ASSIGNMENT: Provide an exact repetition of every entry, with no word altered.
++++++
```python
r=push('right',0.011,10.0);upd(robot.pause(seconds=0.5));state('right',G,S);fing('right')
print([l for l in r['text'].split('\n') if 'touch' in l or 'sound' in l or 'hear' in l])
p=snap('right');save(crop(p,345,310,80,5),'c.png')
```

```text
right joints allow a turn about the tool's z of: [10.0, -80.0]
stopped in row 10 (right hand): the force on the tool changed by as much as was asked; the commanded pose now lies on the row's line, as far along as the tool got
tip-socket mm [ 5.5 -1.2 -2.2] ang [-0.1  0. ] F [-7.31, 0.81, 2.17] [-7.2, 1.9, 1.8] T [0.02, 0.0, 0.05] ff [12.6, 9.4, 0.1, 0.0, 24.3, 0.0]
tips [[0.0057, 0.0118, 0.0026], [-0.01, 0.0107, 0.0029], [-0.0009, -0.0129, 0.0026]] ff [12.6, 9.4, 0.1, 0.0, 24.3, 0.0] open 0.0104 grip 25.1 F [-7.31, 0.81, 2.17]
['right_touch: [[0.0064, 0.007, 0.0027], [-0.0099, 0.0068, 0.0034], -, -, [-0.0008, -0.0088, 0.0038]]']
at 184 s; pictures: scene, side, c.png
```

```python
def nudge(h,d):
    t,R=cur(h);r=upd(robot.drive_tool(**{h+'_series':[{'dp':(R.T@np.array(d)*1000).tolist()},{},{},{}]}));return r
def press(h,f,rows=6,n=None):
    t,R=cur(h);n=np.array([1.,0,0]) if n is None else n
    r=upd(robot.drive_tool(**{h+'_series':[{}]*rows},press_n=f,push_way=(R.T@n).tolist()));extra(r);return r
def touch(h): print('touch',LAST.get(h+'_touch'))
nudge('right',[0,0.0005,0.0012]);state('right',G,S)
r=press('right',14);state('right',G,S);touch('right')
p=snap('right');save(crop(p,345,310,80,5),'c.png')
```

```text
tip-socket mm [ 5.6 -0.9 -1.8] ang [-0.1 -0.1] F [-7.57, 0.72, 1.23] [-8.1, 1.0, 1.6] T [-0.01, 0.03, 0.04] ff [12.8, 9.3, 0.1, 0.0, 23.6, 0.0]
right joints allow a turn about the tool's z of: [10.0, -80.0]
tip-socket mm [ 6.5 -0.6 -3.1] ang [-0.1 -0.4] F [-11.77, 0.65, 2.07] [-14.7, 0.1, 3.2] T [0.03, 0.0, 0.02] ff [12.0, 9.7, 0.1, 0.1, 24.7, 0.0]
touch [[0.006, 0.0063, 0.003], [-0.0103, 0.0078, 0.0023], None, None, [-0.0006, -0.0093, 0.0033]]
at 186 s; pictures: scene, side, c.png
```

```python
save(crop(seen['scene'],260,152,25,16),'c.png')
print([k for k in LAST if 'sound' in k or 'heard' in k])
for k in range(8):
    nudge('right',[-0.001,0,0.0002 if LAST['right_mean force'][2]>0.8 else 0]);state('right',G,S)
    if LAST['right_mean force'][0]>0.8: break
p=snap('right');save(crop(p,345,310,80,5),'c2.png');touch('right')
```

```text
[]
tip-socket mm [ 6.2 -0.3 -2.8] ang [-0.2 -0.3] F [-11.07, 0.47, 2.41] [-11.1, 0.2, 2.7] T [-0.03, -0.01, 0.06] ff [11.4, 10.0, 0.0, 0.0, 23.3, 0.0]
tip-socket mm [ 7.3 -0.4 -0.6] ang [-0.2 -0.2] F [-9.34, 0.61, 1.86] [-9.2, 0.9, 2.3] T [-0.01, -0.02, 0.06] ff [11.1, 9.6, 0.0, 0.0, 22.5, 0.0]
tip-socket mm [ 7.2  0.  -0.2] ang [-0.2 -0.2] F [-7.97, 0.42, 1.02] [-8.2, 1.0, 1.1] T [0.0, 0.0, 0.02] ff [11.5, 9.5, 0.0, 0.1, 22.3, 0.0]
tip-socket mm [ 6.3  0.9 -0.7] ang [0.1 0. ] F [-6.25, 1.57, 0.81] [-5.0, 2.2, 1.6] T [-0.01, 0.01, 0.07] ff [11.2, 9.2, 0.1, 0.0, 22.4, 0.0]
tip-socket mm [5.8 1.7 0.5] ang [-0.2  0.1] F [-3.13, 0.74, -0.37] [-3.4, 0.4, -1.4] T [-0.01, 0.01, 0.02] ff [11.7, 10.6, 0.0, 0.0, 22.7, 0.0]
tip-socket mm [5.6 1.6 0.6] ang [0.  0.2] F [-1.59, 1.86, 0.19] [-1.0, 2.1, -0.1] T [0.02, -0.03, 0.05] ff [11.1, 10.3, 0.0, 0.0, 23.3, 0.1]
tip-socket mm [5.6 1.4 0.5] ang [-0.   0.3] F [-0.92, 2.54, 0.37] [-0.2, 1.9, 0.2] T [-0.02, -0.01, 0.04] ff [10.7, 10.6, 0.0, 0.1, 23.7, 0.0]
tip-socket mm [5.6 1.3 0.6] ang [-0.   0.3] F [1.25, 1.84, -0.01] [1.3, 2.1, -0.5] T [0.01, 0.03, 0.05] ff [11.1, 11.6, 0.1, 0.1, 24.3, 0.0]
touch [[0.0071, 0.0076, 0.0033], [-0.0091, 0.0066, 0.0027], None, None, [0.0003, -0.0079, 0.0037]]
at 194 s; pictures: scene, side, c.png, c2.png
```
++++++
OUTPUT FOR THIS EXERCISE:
```python
r=push('right',0.011,10.0);upd(robot.pause(seconds=0.5));state('right',G,S);fing('right')
print([l for l in r['text'].split('\n') if 'touch' in l or 'sound' in l or 'hear' in l])
p=snap('right');save(crop(p,345,310,80,5),'c.png')
```

```text
right joints allow a turn about the tool's z of: [10.0, -80.0]
stopped in row 10 (right hand): the force on the tool changed by as much as was asked; the commanded pose now lies on the row's line, as far along as the tool got
tip-socket mm [ 5.5 -1.2 -2.2] ang [-0.1  0. ] F [-7.31, 0.81, 2.17] [-7.2, 1.9, 1.8] T [0.02, 0.0, 0.05] ff [12.6, 9.4, 0.1, 0.0, 24.3, 0.0]
tips [[0.0057, 0.0118, 0.0026], [-0.01, 0.0107, 0.0029], [-0.0009, -0.0129, 0.0026]] ff [12.6, 9.4, 0.1, 0.0, 24.3, 0.0] open 0.0104 grip 25.1 F [-7.31, 0.81, 2.17]
['right_touch: [[0.0064, 0.007, 0.0027], [-0.0099, 0.0068, 0.0034], -, -, [-0.0008, -0.0088, 0.0038]]']
at 184 s; pictures: scene, side, c.png
```

```python
def nudge(h,d):
    t,R=cur(h);r=upd(robot.drive_tool(**{h+'_series':[{'dp':(R.T@np.array(d)*1000).tolist()},{},{},{}]}));return r
def press(h,f,rows=6,n=None):
    t,R=cur(h);n=np.array([1.,0,0]) if n is None else n
    r=upd(robot.drive_tool(**{h+'_series':[{}]*rows},press_n=f,push_way=(R.T@n).tolist()));extra(r);return r
def touch(h): print('touch',LAST.get(h+'_touch'))
nudge('right',[0,0.0005,0.0012]);state('right',G,S)
r=press('right',14);state('right',G,S);touch('right')
p=snap('right');save(crop(p,345,310,80,5),'c.png')
```

```text
tip-socket mm [ 5.6 -0.9 -1.8] ang [-0.1 -0.1] F [-7.57, 0.72, 1.23] [-8.1, 1.0, 1.6] T [-0.01, 0.03, 0.04] ff [12.8, 9.3, 0.1, 0.0, 23.6, 0.0]
right joints allow a turn about the tool's z of: [10.0, -80.0]
tip-socket mm [ 6.5 -0.6 -3.1] ang [-0.1 -0.4] F [-11.77, 0.65, 2.07] [-14.7, 0.1, 3.2] T [0.03, 0.0, 0.02] ff [12.0, 9.7, 0.1, 0.1, 24.7, 0.0]
touch [[0.006, 0.0063, 0.003], [-0.0103, 0.0078, 0.0023], None, None, [-0.0006, -0.0093, 0.0033]]
at 186 s; pictures: scene, side, c.png
```

```python
save(crop(seen['scene'],260,152,25,16),'c.png')
print([k for k in LAST if 'sound' in k or 'heard' in k])
for k in range(8):
    nudge('right',[-0.001,0,0.0002 if LAST['right_mean force'][2]>0.8 else 0]);state('right',G,S)
    if LAST['right_mean force'][0]>0.8: break
p=snap('right');save(crop(p,345,310,80,5),'c2.png');touch('right')
```

```text
[]
tip-socket mm [ 6.2 -0.3 -2.8] ang [-0.2 -0.3] F [-11.07, 0.47, 2.41] [-11.1, 0.2, 2.7] T [-0.03, -0.01, 0.06] ff [11.4, 10.0, 0.0, 0.0, 23.3, 0.0]
tip-socket mm [ 7.3 -0.4 -0.6] ang [-0.2 -0.2] F [-9.34, 0.61, 1.86] [-9.2, 0.9, 2.3] T [-0.01, -0.02, 0.06] ff [11.1, 9.6, 0.0, 0.0, 22.5, 0.0]
tip-socket mm [ 7.2  0.  -0.2] ang [-0.2 -0.2] F [-7.97, 0.42, 1.02] [-8.2, 1.0, 1.1] T [0.0, 0.0, 0.02] ff [11.5, 9.5, 0.0, 0.1, 22.3, 0.0]
tip-socket mm [ 6.3  0.9 -0.7] ang [0.1 0. ] F [-6.25, 1.57, 0.81] [-5.0, 2.2, 1.6] T [-0.01, 0.01, 0.07] ff [11.2, 9.2, 0.1, 0.0, 22.4, 0.0]
tip-socket mm [5.8 1.7 0.5] ang [-0.2  0.1] F [-3.13, 0.74, -0.37] [-3.4, 0.4, -1.4] T [-0.01, 0.01, 0.02] ff [11.7, 10.6, 0.0, 0.0, 22.7, 0.0]
tip-socket mm [5.6 1.6 0.6] ang [0.  0.2] F [-1.59, 1.86, 0.19] [-1.0, 2.1, -0.1] T [0.02, -0.03, 0.05] ff [11.1, 10.3, 0.0, 0.0, 23.3, 0.1]
tip-socket mm [5.6 1.4 0.5] ang [-0.   0.3] F [-0.92, 2.54, 0.37] [-0.2, 1.9, 0.2] T [-0.02, -0.01, 0.04] ff [10.7, 10.6, 0.0, 0.1, 23.7, 0.0]
tip-socket mm [5.6 1.3 0.6] ang [-0.   0.3] F [1.25, 1.84, -0.01] [1.3, 2.1, -0.5] T [0.01, 0.03, 0.05] ff [11.1, 11.6, 0.1, 0.1, 24.3, 0.0]
touch [[0.0071, 0.0076, 0.0033], [-0.0091, 0.0066, 0.0027], None, None, [0.0003, -0.0079, 0.0037]]
at 194 s; pictures: scene, side, c.png, c2.png
```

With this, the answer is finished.